If you follow suit with your $10,000, there are some ways to buy more throughout the year, primarily with a gifting strategy. You can buy up to $10,000 for any individual as long as you have their Social Security number and an email address. They can claim the gift in any year they haven’t already reached their own individual limit.

You can also get up to an additional $5,000 in paper I-bonds as a tax refund, and then convert those to your digital account. That’s something you want to act on right now. Thomas Gorczynski, a senior tax consultant at his own firm based in Phoenix, is planning to pay extra on his last quarterly tax payment and then set the refund to come in the form of I-bonds. “You can easily overpay your fourth quarter estimated tax payment by Jan. 15, and then quickly file your taxes for a refund — then you’re not letting the government hold on to your money for too long,” he says. “You’re not going to get wealthy on this strategy, but inflation-protected investments should be in every portfolio.”

2. Buy half now and hold half until mid-April

Gorczynski is going with a half-and-half strategy for his main I-bond allotment in 2023. He’s putting money in at the end of January (to get a full month of interest where the money is parked now) not only for himself as an individual, but also for several S Corp business entities that he owns. Then he’s going to wait until the middle of April to decide what to do with the other half of the money.

The key for him is whether it looks like the I-bond fixed rate will rise in May, for which there’s no public formula. So he’s watching the real-yield rates of TIPS as a proxy. “If real TIPS yields have been high the whole time, I may wait and hope for a higher fixed rate. It’ll be a guessing game, but I think if the 10-year TIPS is high, there’s a chance the fixed rate will go higher,” he says.
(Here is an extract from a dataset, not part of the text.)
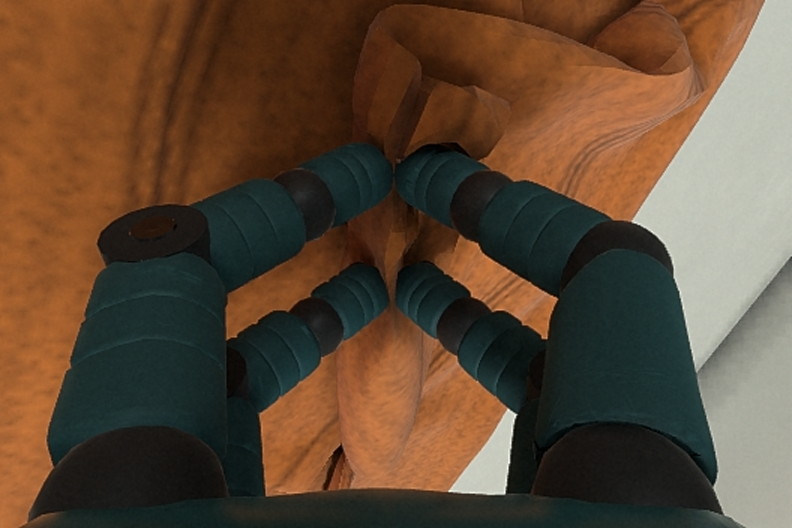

From a tax perspective, Gorczynski expects to start seeing a lot of questions about how to handle I-bond proceeds, which are not taxable as federal income until redemption (up to 30 years), and are exempt from both state and local taxes. He added a section on the taxation of inflation-adjusted investments to his education seminars for tax professionals. Among the pro tips he shares: If an I-bond is redeemed in a year where there’s qualified education expenses, it can be excluded from federal income, making it an attractive alternative to struggling 529 college savings plans.

3. Hold it all until mid-April

The I-bond rate you get in January is the same you’ll get in mid-April, so unless you have money sitting around that you need to move, you could just wait and see.
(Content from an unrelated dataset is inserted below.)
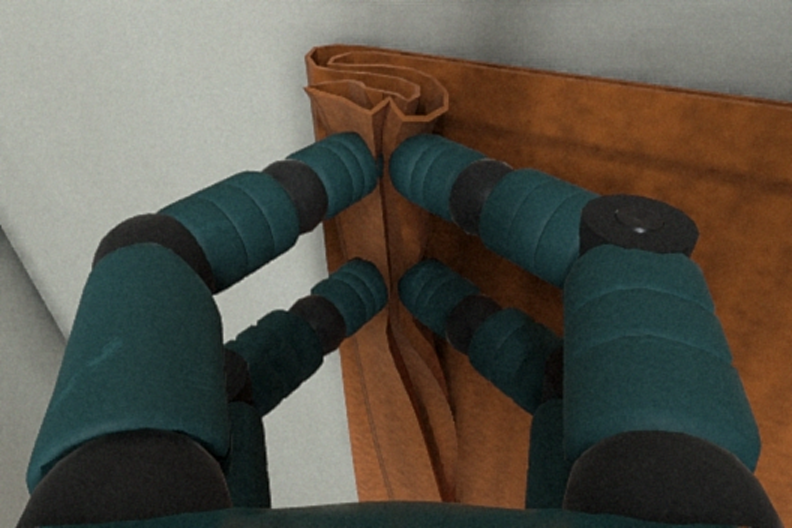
“By waiting, the only thing that happens is the clock doesn’t start ticking on your one-year holding period,” says David Enna, founder of TipsWatch.com, a website that tracks inflation-protected securities.

Enna is waiting for the inflation report for March that comes out on April 12, and then will be making a decision about what will be the best deal. You could do half your spending in April and half in May, or push the whole amount into one of the months, depending on which looks better. Enna says you have to look at more than what’s happening with inflation, though, because that only constitutes half of the formula. It’s the fixed rate component that matters long-term. “I-bond investors like higher fixed rates,” Enna says.

The case for buying in April would be if economic indicators show real yields down, the Fed stops raising rates and inflation moderates or drops. Then you might assume that the rate in May will be lower overall than now.

The case for May would be if real yields are up, which would then look like the fixed component would also rise. Then you’d have an investment that’s guaranteed to make that amount above inflation every year, which is good for capital preservation. Inflation could also shoot up if gas prices rise or because of some unforeseen variable, and then I-bond’s inflation-adjusted rate could go up higher. Says Enna: “I recommend buying them every year, but I’m the inflation-protection guy. That’s my thing.”